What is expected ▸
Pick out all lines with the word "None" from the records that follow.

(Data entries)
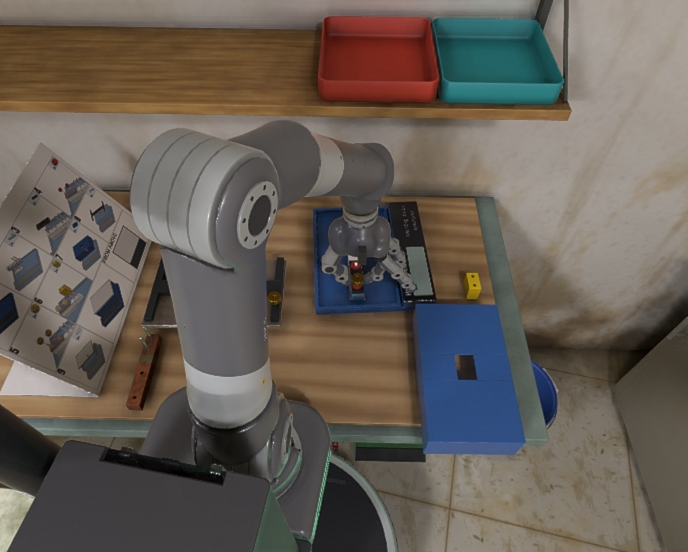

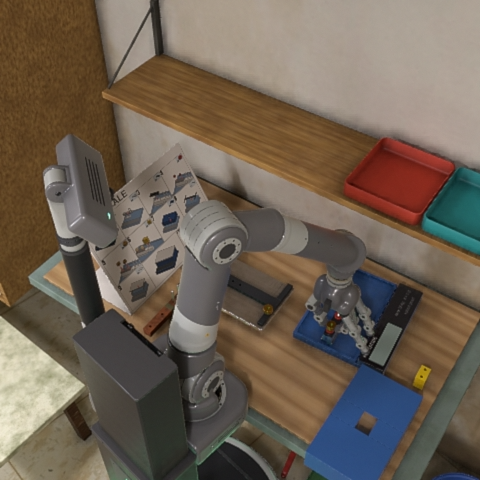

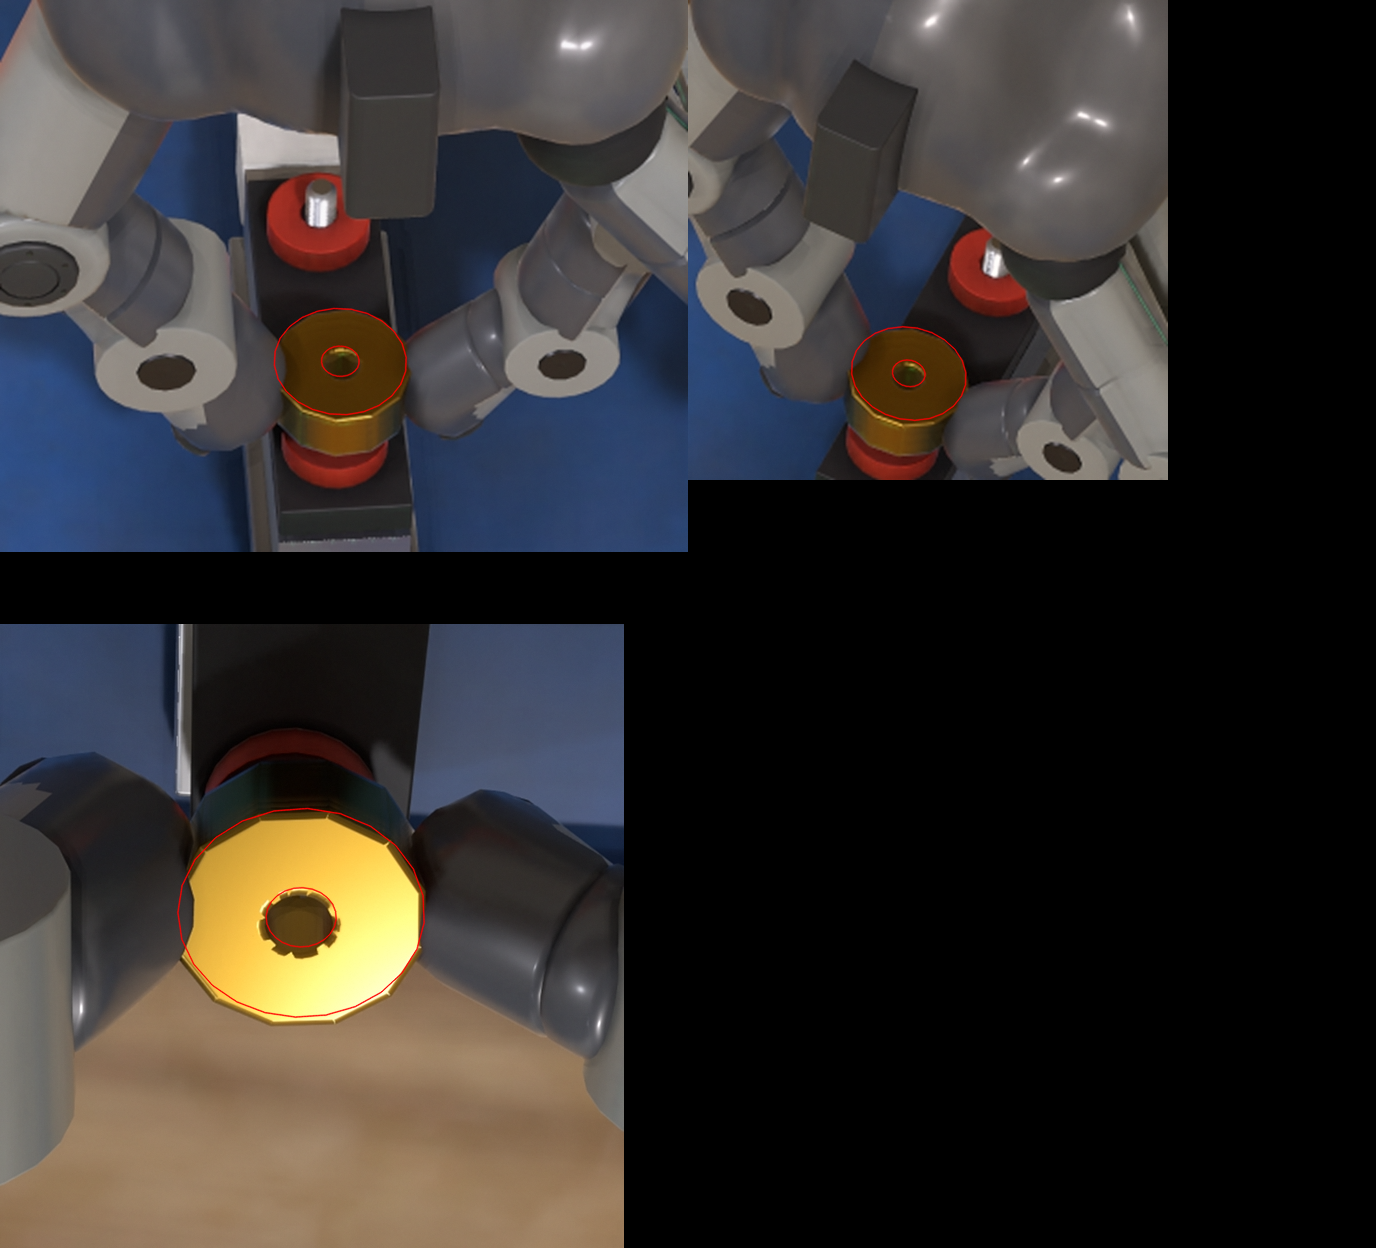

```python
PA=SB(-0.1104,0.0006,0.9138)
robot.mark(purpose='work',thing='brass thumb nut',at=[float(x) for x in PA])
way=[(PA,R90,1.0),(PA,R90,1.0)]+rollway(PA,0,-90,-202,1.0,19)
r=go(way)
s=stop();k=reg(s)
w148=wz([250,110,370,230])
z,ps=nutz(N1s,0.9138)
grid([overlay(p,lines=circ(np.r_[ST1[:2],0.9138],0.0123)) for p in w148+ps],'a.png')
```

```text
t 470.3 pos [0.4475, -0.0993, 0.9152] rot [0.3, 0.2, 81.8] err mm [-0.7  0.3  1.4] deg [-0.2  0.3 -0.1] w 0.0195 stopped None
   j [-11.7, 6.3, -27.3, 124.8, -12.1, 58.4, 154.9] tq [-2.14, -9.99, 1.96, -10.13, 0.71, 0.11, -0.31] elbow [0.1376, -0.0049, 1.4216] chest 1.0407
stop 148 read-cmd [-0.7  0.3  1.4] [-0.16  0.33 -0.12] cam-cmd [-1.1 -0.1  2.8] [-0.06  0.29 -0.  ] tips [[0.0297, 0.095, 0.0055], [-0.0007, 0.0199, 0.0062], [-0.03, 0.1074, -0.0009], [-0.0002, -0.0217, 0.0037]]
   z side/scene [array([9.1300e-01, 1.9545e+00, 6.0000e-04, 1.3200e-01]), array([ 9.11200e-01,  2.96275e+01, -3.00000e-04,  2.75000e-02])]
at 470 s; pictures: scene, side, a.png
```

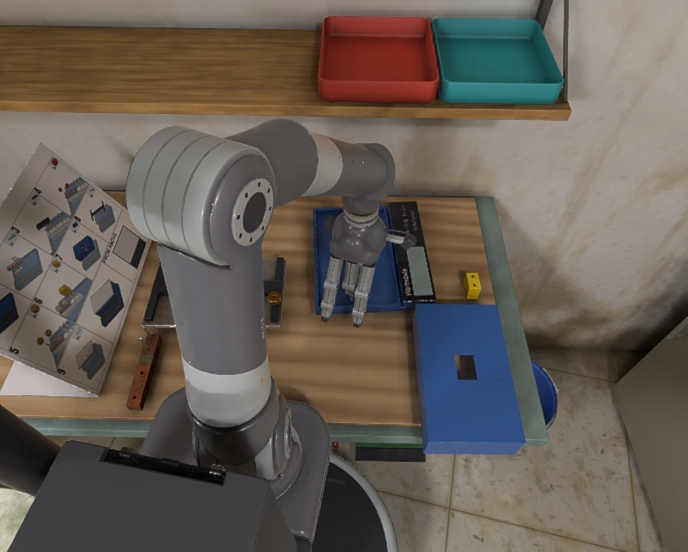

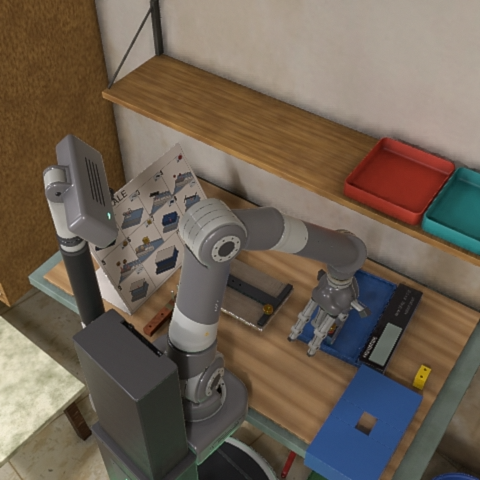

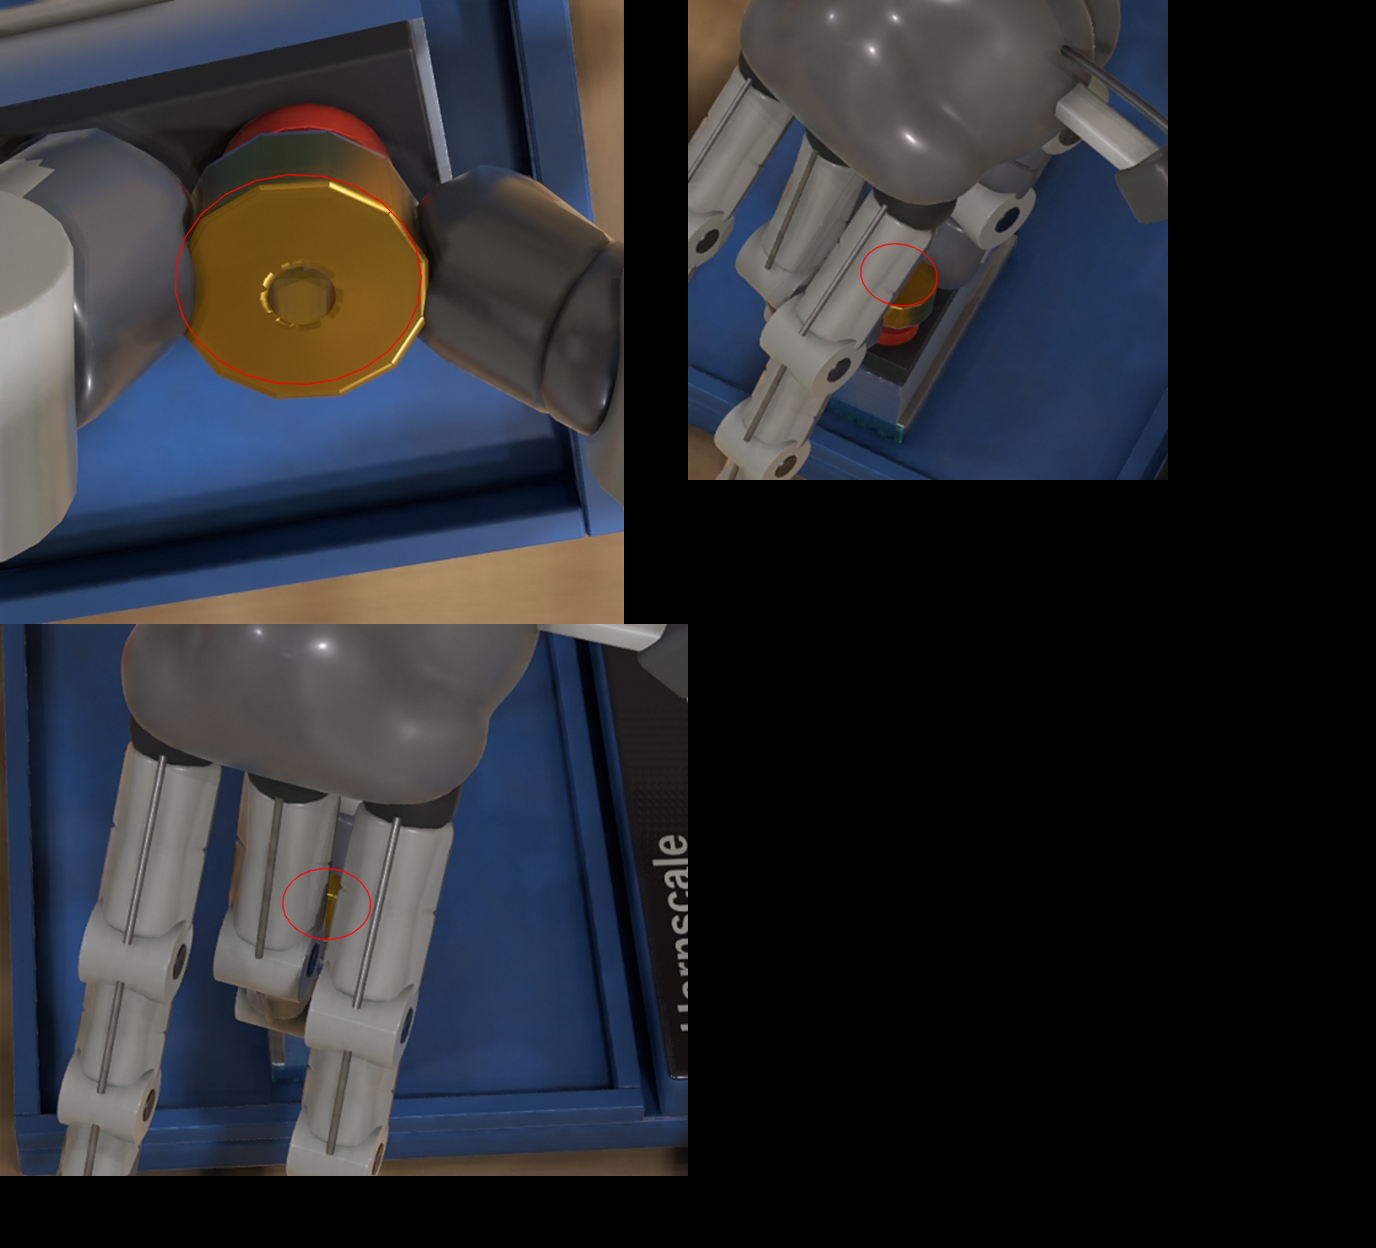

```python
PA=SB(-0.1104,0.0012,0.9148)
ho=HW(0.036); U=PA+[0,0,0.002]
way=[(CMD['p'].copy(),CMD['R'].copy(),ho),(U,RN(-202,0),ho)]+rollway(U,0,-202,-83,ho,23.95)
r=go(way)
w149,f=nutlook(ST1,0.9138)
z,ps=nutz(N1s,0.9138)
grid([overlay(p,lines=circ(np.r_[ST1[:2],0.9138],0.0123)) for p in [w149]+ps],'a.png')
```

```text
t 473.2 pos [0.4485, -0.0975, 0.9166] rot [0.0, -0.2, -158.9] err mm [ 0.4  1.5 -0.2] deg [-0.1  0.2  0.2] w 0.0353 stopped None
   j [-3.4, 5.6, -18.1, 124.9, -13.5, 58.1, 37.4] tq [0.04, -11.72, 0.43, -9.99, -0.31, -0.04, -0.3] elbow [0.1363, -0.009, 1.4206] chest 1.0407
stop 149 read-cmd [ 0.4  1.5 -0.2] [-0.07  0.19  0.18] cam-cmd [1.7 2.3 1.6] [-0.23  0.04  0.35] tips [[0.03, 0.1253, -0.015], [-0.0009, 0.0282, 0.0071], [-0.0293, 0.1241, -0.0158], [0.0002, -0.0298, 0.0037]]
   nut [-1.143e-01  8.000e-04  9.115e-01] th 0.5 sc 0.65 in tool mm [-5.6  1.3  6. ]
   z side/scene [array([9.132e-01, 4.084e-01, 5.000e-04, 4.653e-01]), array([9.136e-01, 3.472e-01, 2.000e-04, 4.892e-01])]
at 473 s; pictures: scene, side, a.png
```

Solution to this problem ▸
t 470.3 pos [0.4475, -0.0993, 0.9152] rot [0.3, 0.2, 81.8] err mm [-0.7  0.3  1.4] deg [-0.2  0.3 -0.1] w 0.0195 stopped None
t 473.2 pos [0.4485, -0.0975, 0.9166] rot [0.0, -0.2, -158.9] err mm [ 0.4  1.5 -0.2] deg [-0.1  0.2  0.2] w 0.0353 stopped None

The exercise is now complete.